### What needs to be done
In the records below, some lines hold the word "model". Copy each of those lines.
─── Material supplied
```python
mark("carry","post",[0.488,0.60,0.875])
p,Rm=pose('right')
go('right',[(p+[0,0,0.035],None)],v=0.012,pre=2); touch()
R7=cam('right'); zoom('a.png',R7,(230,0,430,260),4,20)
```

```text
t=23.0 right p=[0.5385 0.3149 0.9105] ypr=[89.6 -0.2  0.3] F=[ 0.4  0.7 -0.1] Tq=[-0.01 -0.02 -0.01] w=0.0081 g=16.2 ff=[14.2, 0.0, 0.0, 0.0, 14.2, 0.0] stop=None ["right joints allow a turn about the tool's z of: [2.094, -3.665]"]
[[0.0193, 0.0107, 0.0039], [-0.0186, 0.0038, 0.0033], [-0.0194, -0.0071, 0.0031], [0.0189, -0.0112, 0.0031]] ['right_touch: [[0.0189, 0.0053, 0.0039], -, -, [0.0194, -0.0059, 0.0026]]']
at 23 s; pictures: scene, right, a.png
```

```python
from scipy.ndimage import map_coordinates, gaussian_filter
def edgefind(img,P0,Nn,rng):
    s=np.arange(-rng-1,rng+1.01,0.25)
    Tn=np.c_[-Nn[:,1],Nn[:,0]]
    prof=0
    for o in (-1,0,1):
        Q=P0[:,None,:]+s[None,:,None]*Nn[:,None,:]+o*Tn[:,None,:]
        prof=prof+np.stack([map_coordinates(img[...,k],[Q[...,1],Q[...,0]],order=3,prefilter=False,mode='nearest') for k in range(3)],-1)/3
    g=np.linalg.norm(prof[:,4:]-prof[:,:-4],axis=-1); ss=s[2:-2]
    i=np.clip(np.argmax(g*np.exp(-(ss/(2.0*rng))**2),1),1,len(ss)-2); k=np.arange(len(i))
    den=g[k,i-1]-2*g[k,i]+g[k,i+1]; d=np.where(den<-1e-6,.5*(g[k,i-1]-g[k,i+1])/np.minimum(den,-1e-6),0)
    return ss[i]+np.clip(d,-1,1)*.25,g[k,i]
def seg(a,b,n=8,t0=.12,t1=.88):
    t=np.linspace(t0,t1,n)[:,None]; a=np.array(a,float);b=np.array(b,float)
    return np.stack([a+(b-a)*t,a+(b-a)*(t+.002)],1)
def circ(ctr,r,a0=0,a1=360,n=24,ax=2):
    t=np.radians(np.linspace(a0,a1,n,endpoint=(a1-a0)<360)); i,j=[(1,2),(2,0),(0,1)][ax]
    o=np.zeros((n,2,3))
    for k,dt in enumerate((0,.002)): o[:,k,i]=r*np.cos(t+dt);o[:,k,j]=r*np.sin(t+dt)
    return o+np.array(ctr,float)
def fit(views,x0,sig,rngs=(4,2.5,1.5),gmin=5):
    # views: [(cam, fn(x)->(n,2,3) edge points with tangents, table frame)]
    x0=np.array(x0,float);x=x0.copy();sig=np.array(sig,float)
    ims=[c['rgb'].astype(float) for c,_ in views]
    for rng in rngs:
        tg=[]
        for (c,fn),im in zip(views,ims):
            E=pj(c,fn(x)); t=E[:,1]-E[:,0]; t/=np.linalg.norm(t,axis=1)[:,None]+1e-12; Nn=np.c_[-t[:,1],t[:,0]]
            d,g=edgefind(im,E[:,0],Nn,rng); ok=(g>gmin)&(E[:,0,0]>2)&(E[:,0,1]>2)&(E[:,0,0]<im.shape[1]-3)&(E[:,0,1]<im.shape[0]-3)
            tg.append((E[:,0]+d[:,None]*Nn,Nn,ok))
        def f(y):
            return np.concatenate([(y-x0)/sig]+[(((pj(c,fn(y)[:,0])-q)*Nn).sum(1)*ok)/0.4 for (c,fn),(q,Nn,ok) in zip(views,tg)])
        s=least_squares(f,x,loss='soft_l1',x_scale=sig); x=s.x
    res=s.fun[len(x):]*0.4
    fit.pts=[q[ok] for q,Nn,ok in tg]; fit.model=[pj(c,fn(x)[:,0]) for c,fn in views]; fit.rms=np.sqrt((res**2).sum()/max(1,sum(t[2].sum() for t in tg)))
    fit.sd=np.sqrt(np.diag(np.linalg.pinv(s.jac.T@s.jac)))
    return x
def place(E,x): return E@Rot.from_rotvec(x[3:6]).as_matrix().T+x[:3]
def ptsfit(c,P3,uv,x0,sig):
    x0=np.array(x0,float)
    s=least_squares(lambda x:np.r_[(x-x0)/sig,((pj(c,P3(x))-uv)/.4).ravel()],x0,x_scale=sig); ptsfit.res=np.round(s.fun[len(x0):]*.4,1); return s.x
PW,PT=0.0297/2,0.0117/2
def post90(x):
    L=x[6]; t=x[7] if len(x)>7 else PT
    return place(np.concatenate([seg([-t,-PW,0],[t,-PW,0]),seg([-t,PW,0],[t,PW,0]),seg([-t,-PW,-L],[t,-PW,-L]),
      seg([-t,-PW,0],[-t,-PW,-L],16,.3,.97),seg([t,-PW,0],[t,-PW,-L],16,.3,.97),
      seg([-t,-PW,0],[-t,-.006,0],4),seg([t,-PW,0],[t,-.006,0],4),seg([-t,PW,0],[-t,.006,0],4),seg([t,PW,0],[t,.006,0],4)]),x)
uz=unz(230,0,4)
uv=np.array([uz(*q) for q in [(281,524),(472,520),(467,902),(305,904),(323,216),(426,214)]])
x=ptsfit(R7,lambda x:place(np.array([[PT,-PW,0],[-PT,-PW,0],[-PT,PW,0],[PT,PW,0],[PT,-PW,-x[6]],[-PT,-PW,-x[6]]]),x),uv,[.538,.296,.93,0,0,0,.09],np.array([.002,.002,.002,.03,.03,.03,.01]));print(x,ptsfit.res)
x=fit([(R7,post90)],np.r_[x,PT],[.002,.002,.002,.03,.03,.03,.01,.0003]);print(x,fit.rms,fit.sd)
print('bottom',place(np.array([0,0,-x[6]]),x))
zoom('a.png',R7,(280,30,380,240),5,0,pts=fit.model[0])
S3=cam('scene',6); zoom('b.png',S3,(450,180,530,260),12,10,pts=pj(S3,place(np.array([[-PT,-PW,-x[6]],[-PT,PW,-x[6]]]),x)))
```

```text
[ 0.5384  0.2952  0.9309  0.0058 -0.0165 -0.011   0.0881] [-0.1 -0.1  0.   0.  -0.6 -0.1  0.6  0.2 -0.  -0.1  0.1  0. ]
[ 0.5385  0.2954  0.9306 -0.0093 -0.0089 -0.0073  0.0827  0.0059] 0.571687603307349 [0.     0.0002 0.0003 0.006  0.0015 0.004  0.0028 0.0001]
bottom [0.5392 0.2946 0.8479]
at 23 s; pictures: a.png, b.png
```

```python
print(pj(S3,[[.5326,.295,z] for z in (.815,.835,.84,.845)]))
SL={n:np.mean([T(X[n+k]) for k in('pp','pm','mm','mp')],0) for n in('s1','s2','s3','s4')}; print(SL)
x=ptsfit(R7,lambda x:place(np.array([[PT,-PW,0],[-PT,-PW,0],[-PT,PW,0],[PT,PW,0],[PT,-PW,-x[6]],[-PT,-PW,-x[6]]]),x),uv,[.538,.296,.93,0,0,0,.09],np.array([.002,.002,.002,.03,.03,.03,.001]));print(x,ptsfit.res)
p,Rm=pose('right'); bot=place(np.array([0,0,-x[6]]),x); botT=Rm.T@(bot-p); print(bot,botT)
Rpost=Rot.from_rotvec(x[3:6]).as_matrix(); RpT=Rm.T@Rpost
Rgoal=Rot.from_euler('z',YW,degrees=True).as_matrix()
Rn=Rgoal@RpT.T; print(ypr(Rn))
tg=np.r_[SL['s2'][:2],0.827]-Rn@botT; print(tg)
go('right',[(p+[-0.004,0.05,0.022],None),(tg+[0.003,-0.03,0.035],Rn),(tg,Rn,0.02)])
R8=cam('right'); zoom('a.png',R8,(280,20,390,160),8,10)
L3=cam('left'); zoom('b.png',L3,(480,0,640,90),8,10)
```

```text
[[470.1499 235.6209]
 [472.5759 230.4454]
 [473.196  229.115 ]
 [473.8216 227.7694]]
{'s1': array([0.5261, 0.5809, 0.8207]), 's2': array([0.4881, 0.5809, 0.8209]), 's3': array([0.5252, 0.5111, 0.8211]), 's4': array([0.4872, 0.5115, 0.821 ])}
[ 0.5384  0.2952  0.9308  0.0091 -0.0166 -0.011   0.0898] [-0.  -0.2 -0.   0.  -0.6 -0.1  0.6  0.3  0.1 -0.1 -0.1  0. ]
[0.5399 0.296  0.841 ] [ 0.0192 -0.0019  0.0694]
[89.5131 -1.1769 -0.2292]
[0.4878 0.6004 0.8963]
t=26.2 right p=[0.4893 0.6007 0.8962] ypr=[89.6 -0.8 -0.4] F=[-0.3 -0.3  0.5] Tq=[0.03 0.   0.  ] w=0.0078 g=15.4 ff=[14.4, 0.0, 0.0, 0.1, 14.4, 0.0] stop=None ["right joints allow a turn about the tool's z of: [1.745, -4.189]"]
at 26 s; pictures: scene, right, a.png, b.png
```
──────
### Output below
    fit.pts=[q[ok] for q,Nn,ok in tg]; fit.model=[pj(c,fn(x)[:,0]) for c,fn in views]; fit.rms=np.sqrt((res**2).sum()/max(1,sum(t[2].sum() for t in tg)))
zoom('a.png',R7,(280,30,380,240),5,0,pts=fit.model[0])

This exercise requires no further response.